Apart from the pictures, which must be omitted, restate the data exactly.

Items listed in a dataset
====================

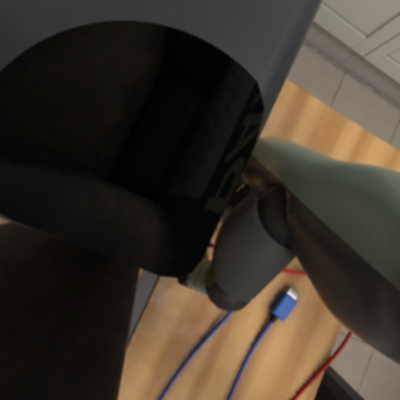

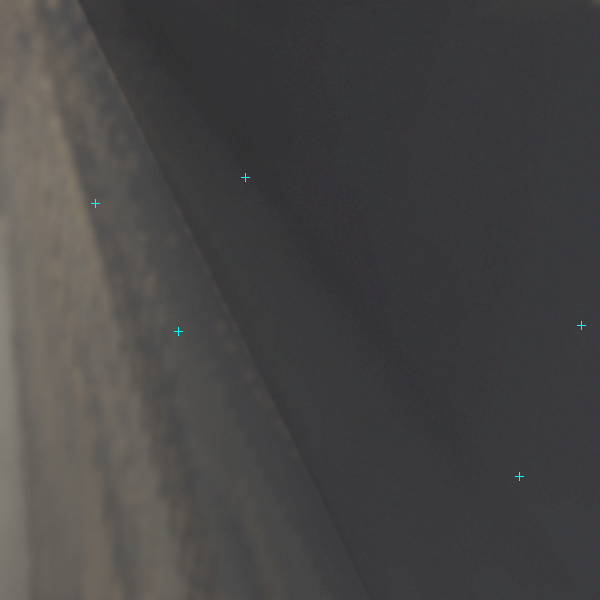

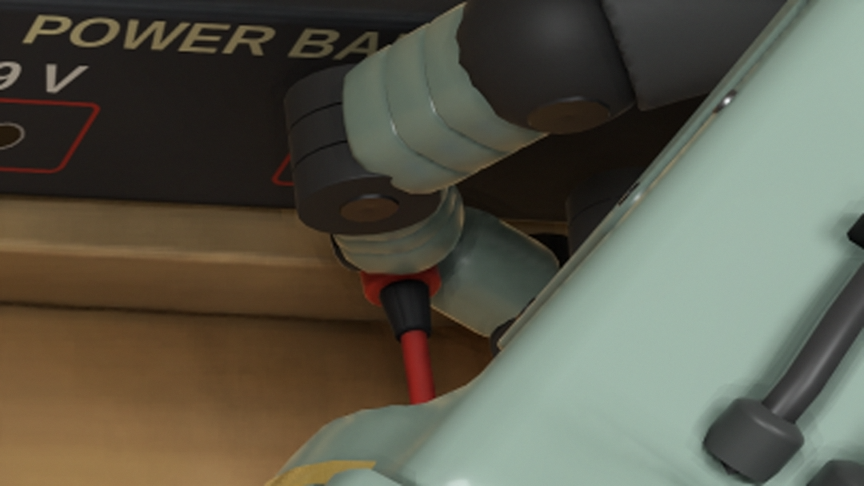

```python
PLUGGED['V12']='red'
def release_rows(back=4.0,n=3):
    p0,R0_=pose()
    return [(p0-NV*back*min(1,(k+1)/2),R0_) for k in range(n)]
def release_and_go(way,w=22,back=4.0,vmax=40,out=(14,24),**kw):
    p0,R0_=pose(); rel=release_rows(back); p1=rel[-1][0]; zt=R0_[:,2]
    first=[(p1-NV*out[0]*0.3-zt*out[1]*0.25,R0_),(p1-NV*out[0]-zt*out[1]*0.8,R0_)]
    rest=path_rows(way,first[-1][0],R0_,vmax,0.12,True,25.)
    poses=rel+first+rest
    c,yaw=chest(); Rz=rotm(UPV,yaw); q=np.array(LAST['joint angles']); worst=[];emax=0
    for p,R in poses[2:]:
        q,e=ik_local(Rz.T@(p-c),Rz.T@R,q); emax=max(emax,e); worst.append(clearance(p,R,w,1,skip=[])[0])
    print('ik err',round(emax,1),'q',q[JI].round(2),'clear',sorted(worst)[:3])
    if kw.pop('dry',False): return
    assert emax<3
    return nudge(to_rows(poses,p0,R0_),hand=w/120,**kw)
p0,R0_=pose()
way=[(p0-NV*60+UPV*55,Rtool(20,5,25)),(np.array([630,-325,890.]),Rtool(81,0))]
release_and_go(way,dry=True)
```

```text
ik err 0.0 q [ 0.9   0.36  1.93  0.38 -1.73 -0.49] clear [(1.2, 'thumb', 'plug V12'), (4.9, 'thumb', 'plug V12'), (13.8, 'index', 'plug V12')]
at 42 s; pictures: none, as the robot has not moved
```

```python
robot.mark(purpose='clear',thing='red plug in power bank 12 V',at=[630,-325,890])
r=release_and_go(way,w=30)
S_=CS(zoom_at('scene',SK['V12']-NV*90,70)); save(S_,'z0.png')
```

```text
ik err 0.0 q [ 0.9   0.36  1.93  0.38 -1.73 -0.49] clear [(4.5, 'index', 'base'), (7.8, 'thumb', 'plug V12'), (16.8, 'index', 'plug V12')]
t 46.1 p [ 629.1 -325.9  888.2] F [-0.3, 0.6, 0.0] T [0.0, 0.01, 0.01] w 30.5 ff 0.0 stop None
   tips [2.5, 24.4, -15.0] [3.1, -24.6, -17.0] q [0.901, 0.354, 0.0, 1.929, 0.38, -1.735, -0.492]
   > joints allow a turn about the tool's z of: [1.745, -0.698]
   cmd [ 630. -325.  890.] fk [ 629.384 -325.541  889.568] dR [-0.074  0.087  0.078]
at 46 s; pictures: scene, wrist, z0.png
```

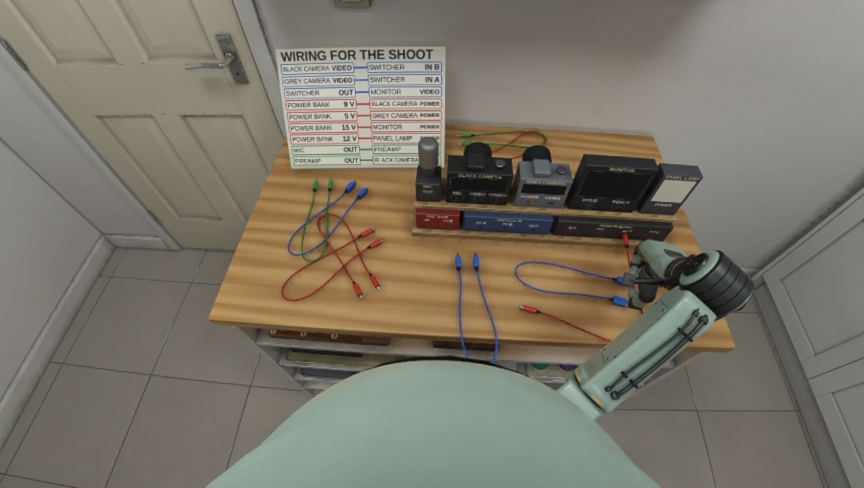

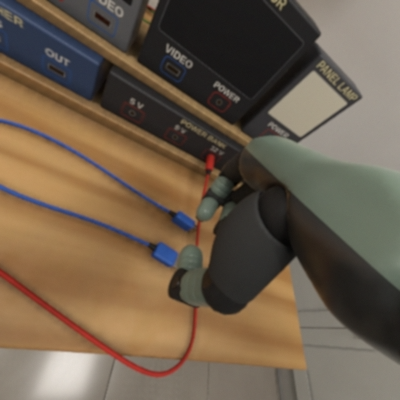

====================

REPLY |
```python
PLUGGED['V12']='red'
def release_rows(back=4.0,n=3):
    p0,R0_=pose()
    return [(p0-NV*back*min(1,(k+1)/2),R0_) for k in range(n)]
def release_and_go(way,w=22,back=4.0,vmax=40,out=(14,24),**kw):
    p0,R0_=pose(); rel=release_rows(back); p1=rel[-1][0]; zt=R0_[:,2]
    first=[(p1-NV*out[0]*0.3-zt*out[1]*0.25,R0_),(p1-NV*out[0]-zt*out[1]*0.8,R0_)]
    rest=path_rows(way,first[-1][0],R0_,vmax,0.12,True,25.)
    poses=rel+first+rest
    c,yaw=chest(); Rz=rotm(UPV,yaw); q=np.array(LAST['joint angles']); worst=[];emax=0
    for p,R in poses[2:]:
        q,e=ik_local(Rz.T@(p-c),Rz.T@R,q); emax=max(emax,e); worst.append(clearance(p,R,w,1,skip=[])[0])
    print('ik err',round(emax,1),'q',q[JI].round(2),'clear',sorted(worst)[:3])
    if kw.pop('dry',False): return
    assert emax<3
    return nudge(to_rows(poses,p0,R0_),hand=w/120,**kw)
p0,R0_=pose()
way=[(p0-NV*60+UPV*55,Rtool(20,5,25)),(np.array([630,-325,890.]),Rtool(81,0))]
release_and_go(way,dry=True)
```

```text
ik err 0.0 q [ 0.9   0.36  1.93  0.38 -1.73 -0.49] clear [(1.2, 'thumb', 'plug V12'), (4.9, 'thumb', 'plug V12'), (13.8, 'index', 'plug V12')]
at 42 s; pictures: none, as the robot has not moved
```

```python
robot.mark(purpose='clear',thing='red plug in power bank 12 V',at=[630,-325,890])
r=release_and_go(way,w=30)
S_=CS(zoom_at('scene',SK['V12']-NV*90,70)); save(S_,'z0.png')
```

```text
ik err 0.0 q [ 0.9   0.36  1.93  0.38 -1.73 -0.49] clear [(4.5, 'index', 'base'), (7.8, 'thumb', 'plug V12'), (16.8, 'index', 'plug V12')]
t 46.1 p [ 629.1 -325.9  888.2] F [-0.3, 0.6, 0.0] T [0.0, 0.01, 0.01] w 30.5 ff 0.0 stop None
   tips [2.5, 24.4, -15.0] [3.1, -24.6, -17.0] q [0.901, 0.354, 0.0, 1.929, 0.38, -1.735, -0.492]
   > joints allow a turn about the tool's z of: [1.745, -0.698]
   cmd [ 630. -325.  890.] fk [ 629.384 -325.541  889.568] dR [-0.074  0.087  0.078]
at 46 s; pictures: scene, wrist, z0.png
```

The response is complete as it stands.